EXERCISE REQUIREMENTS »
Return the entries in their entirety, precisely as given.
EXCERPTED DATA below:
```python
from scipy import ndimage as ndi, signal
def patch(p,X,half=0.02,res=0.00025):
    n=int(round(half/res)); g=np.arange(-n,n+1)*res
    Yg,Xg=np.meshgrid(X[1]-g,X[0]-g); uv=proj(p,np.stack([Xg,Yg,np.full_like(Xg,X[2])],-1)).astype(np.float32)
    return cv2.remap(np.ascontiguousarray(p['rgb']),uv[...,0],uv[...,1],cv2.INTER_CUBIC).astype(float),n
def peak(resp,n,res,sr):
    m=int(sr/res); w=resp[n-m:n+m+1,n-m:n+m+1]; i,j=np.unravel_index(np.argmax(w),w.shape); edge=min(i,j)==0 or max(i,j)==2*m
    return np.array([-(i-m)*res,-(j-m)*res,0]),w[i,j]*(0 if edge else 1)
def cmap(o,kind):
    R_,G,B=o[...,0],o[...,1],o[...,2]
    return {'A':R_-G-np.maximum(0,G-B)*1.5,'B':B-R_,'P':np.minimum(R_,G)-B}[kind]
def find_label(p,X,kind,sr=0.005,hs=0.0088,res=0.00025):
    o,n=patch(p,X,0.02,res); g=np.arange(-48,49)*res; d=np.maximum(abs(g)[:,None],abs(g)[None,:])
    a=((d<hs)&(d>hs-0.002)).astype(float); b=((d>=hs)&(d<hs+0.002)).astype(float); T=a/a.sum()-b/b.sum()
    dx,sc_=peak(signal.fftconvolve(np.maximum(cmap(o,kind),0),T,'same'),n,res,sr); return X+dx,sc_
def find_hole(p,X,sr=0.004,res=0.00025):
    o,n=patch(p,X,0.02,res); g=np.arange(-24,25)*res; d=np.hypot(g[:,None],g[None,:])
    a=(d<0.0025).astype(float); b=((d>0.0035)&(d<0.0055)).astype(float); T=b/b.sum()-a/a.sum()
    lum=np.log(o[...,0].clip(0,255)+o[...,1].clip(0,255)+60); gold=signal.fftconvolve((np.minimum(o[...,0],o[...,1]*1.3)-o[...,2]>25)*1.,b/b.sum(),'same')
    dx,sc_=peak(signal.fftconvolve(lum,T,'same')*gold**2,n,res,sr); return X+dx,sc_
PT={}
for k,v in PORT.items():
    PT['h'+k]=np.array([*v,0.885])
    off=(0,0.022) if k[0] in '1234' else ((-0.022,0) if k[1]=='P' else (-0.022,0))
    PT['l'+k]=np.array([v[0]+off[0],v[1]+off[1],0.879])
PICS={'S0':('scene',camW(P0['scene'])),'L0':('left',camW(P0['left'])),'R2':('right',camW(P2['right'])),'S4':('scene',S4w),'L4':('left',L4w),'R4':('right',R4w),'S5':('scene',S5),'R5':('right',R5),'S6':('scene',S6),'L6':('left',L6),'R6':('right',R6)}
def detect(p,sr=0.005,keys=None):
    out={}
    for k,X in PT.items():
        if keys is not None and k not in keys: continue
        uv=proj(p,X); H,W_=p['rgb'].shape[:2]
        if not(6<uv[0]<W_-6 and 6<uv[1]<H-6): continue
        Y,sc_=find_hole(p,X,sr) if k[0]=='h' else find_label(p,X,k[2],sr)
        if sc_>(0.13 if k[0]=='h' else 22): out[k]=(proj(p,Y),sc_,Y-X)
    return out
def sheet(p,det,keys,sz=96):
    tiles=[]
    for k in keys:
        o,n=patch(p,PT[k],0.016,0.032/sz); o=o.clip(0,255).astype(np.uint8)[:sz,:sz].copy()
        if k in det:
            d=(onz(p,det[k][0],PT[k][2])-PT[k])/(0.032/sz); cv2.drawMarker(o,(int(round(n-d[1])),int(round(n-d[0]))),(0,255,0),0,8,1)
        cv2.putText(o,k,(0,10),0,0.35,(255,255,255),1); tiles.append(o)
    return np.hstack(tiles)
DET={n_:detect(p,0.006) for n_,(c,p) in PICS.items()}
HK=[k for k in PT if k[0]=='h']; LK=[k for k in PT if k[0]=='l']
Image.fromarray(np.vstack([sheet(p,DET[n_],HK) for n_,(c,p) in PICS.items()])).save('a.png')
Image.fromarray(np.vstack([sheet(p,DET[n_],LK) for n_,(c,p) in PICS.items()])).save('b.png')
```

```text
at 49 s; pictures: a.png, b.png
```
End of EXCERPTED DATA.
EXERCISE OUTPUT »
```python
from scipy import ndimage as ndi, signal
def patch(p,X,half=0.02,res=0.00025):
    n=int(round(half/res)); g=np.arange(-n,n+1)*res
    Yg,Xg=np.meshgrid(X[1]-g,X[0]-g); uv=proj(p,np.stack([Xg,Yg,np.full_like(Xg,X[2])],-1)).astype(np.float32)
    return cv2.remap(np.ascontiguousarray(p['rgb']),uv[...,0],uv[...,1],cv2.INTER_CUBIC).astype(float),n
def peak(resp,n,res,sr):
    m=int(sr/res); w=resp[n-m:n+m+1,n-m:n+m+1]; i,j=np.unravel_index(np.argmax(w),w.shape); edge=min(i,j)==0 or max(i,j)==2*m
    return np.array([-(i-m)*res,-(j-m)*res,0]),w[i,j]*(0 if edge else 1)
def cmap(o,kind):
    R_,G,B=o[...,0],o[...,1],o[...,2]
    return {'A':R_-G-np.maximum(0,G-B)*1.5,'B':B-R_,'P':np.minimum(R_,G)-B}[kind]
def find_label(p,X,kind,sr=0.005,hs=0.0088,res=0.00025):
    o,n=patch(p,X,0.02,res); g=np.arange(-48,49)*res; d=np.maximum(abs(g)[:,None],abs(g)[None,:])
    a=((d<hs)&(d>hs-0.002)).astype(float); b=((d>=hs)&(d<hs+0.002)).astype(float); T=a/a.sum()-b/b.sum()
    dx,sc_=peak(signal.fftconvolve(np.maximum(cmap(o,kind),0),T,'same'),n,res,sr); return X+dx,sc_
def find_hole(p,X,sr=0.004,res=0.00025):
    o,n=patch(p,X,0.02,res); g=np.arange(-24,25)*res; d=np.hypot(g[:,None],g[None,:])
    a=(d<0.0025).astype(float); b=((d>0.0035)&(d<0.0055)).astype(float); T=b/b.sum()-a/a.sum()
    lum=np.log(o[...,0].clip(0,255)+o[...,1].clip(0,255)+60); gold=signal.fftconvolve((np.minimum(o[...,0],o[...,1]*1.3)-o[...,2]>25)*1.,b/b.sum(),'same')
    dx,sc_=peak(signal.fftconvolve(lum,T,'same')*gold**2,n,res,sr); return X+dx,sc_
PT={}
for k,v in PORT.items():
    PT['h'+k]=np.array([*v,0.885])
    off=(0,0.022) if k[0] in '1234' else ((-0.022,0) if k[1]=='P' else (-0.022,0))
    PT['l'+k]=np.array([v[0]+off[0],v[1]+off[1],0.879])
PICS={'S0':('scene',camW(P0['scene'])),'L0':('left',camW(P0['left'])),'R2':('right',camW(P2['right'])),'S4':('scene',S4w),'L4':('left',L4w),'R4':('right',R4w),'S5':('scene',S5),'R5':('right',R5),'S6':('scene',S6),'L6':('left',L6),'R6':('right',R6)}
def detect(p,sr=0.005,keys=None):
    out={}
    for k,X in PT.items():
        if keys is not None and k not in keys: continue
        uv=proj(p,X); H,W_=p['rgb'].shape[:2]
        if not(6<uv[0]<W_-6 and 6<uv[1]<H-6): continue
        Y,sc_=find_hole(p,X,sr) if k[0]=='h' else find_label(p,X,k[2],sr)
        if sc_>(0.13 if k[0]=='h' else 22): out[k]=(proj(p,Y),sc_,Y-X)
    return out
def sheet(p,det,keys,sz=96):
    tiles=[]
    for k in keys:
        o,n=patch(p,PT[k],0.016,0.032/sz); o=o.clip(0,255).astype(np.uint8)[:sz,:sz].copy()
        if k in det:
            d=(onz(p,det[k][0],PT[k][2])-PT[k])/(0.032/sz); cv2.drawMarker(o,(int(round(n-d[1])),int(round(n-d[0]))),(0,255,0),0,8,1)
        cv2.putText(o,k,(0,10),0,0.35,(255,255,255),1); tiles.append(o)
    return np.hstack(tiles)
DET={n_:detect(p,0.006) for n_,(c,p) in PICS.items()}
HK=[k for k in PT if k[0]=='h']; LK=[k for k in PT if k[0]=='l']
Image.fromarray(np.vstack([sheet(p,DET[n_],HK) for n_,(c,p) in PICS.items()])).save('a.png')
Image.fromarray(np.vstack([sheet(p,DET[n_],LK) for n_,(c,p) in PICS.items()])).save('b.png')
```

```text
at 49 s; pictures: a.png, b.png
```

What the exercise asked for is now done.